Do you suppose there'll be playoffs at the end of the regular season?

Sunday, April 05, 2020

Did This Masked Family Signal the Start of ESG Investing?

Found this disconcerting image in a 1970 Merrill Lynch ad.

“People in parts of Japan wear respiratory masks just to walk the streets,” Merrill explains. "Many
keep them handy in London. In the United States, air pollutants spew out at the rate of two-thirds of a ton per person per year. And our waters have become vast cesspools.”

Merrill’s ad goes on to tout the opportunities offered by pollution-control stocks. ESG investing? Not exactly. The term was yet to be invented. Merrill was thinking profits, not social responsibility.

Fifty years later, happily, the air in U.S. cities is mostly breathable. Less happily, wearing masks in public is becoming the new normal.

Wednesday, February 05, 2020

Help Your Kids be Millionaires

Randy Cassingham’s examples of the advantages gained by investing early and often may not be quite realistic, but they are inspirational.

Wouldn’t it be cool if stocks went up almost 30% every year?

Tuesday, October 08, 2019

Brown Beats Harvard, Trounces Yale

We refer, of course, to investment results, not football.

For fiscal 2019, Brown's endowment recorded an investment return of 12.4%

Harvard reported 6.5%.

Yale, a meager 5.7%

Over the same period, a plain vanilla portfolio of 60% stocks, 40% bonds returned 9.4% and the S&P 500 delivered 10.4%.
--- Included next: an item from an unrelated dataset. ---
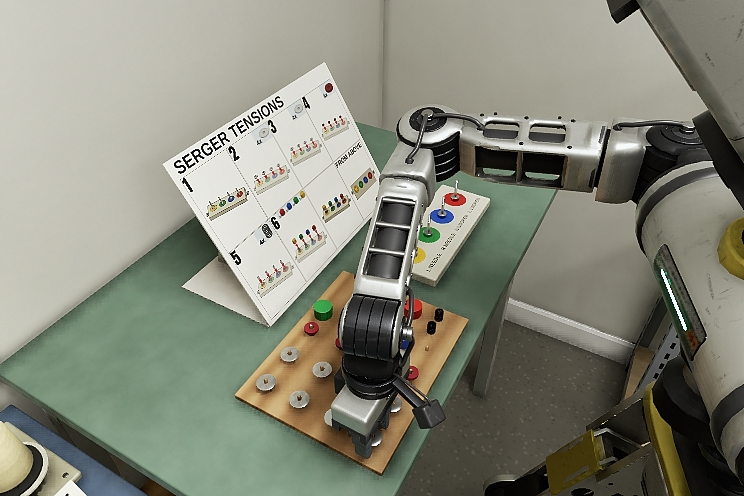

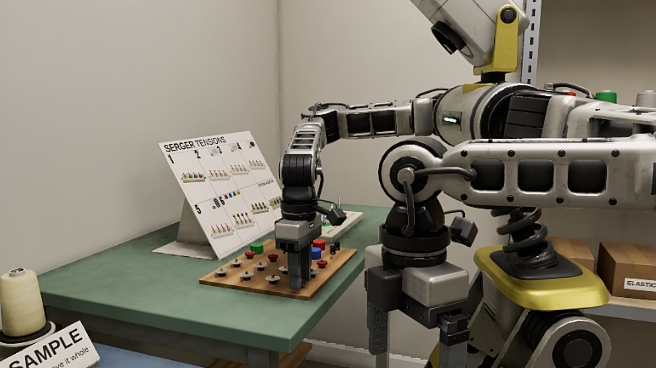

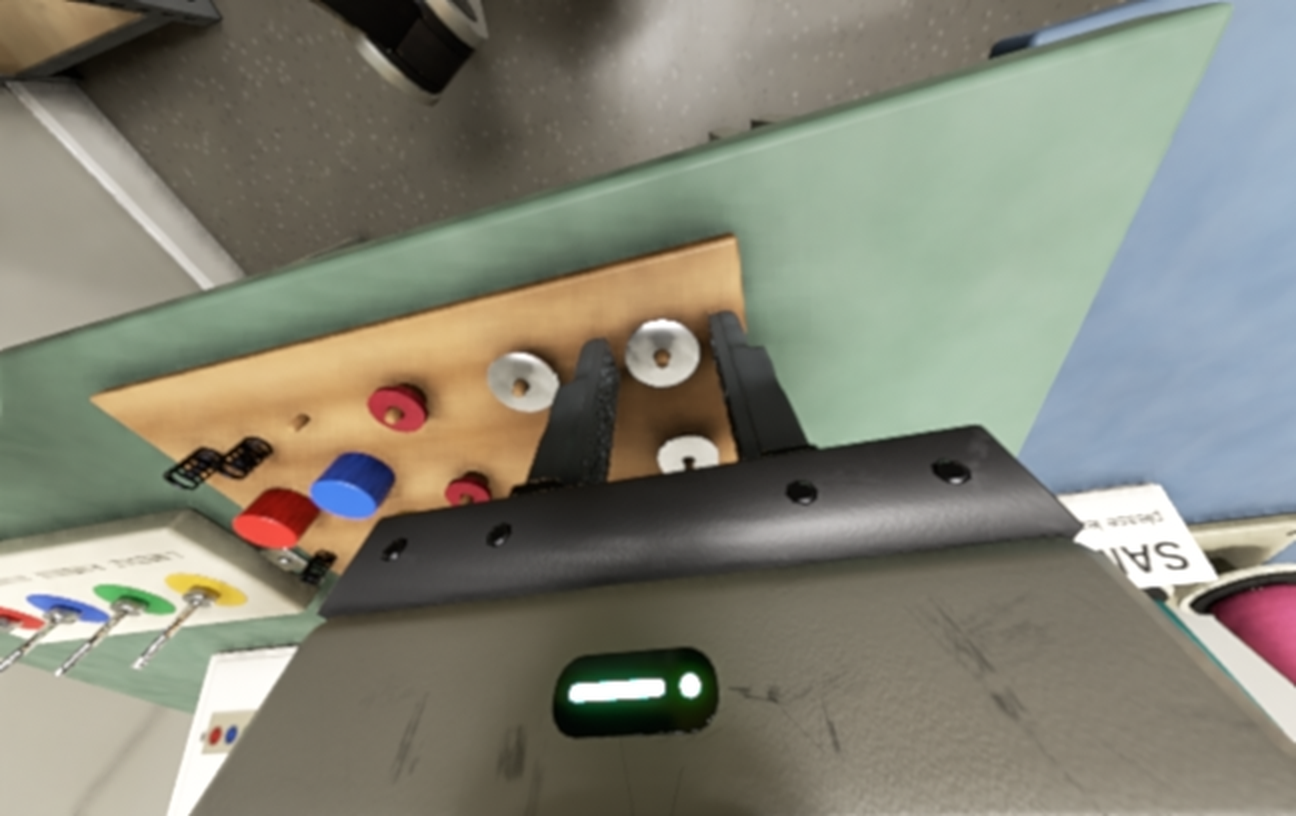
So take heart! Even the Ivy League elite aren't invincible.

Friday, July 26, 2019

Investors, Beware of Financial Weaklings

Back in the Mad Men era, ads offering the trust and investment services of banks stressed "financial strength" and "financial responsibility." The banks wanted to remind readers that while their competitors went bust in the 1930s, they didn't. And they wanted to reassure potential clients: "We'll do our best not to goof up, but if we do, or if our trust officer loots your trust and runs off to Tahiti, we have the financial resources to make good."
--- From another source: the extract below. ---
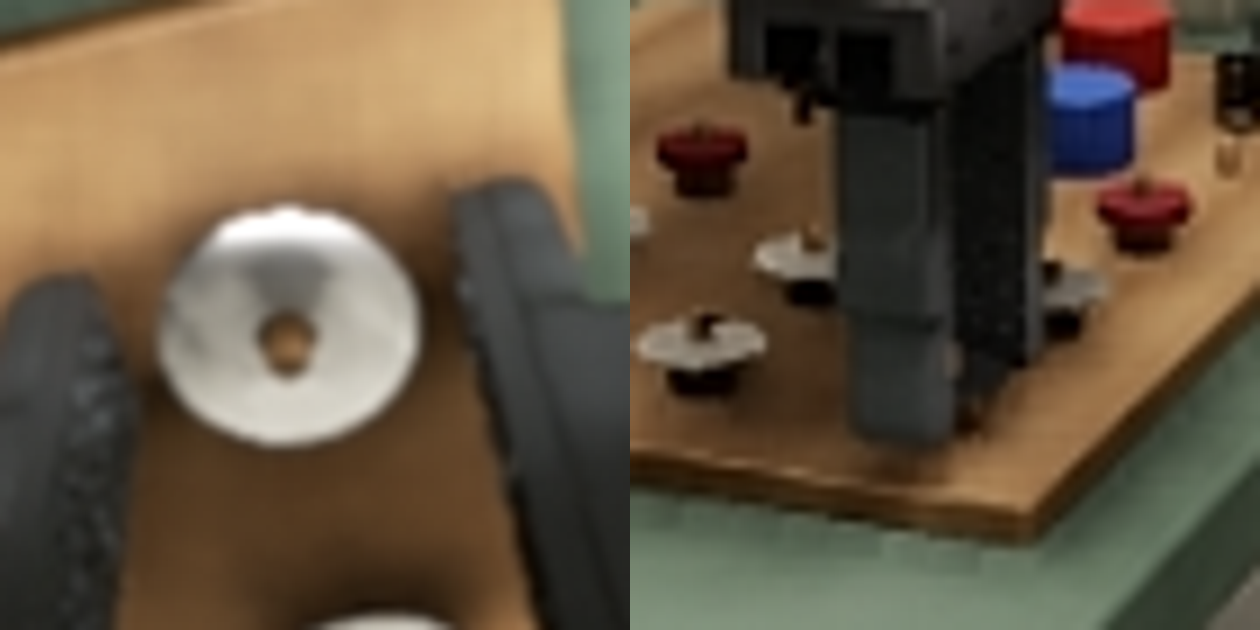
Financial strength remains a desirable attribute in an investment adviser. Unfortunately, The Wall Street Journal warns, it's one that many of today's small advisory firms lack.
Many individual investors are using advisers instead of brokers these days, drawn by regulatory and structural changes that favor the advisory-business model of charging steady fees instead of trading commissions. The number of people working as investment advisers has grown 33% since 2008, according to the Financial Industry Regulatory Authority.
*** 
 Smaller investment advisers often are thinly capitalized and, in many cases, don’t carry enough insurance to cover a significant legal judgment against them.
Banks and trust companies aren't the sexiest source of investment services, but their capital should enhance their clients' peace of mind.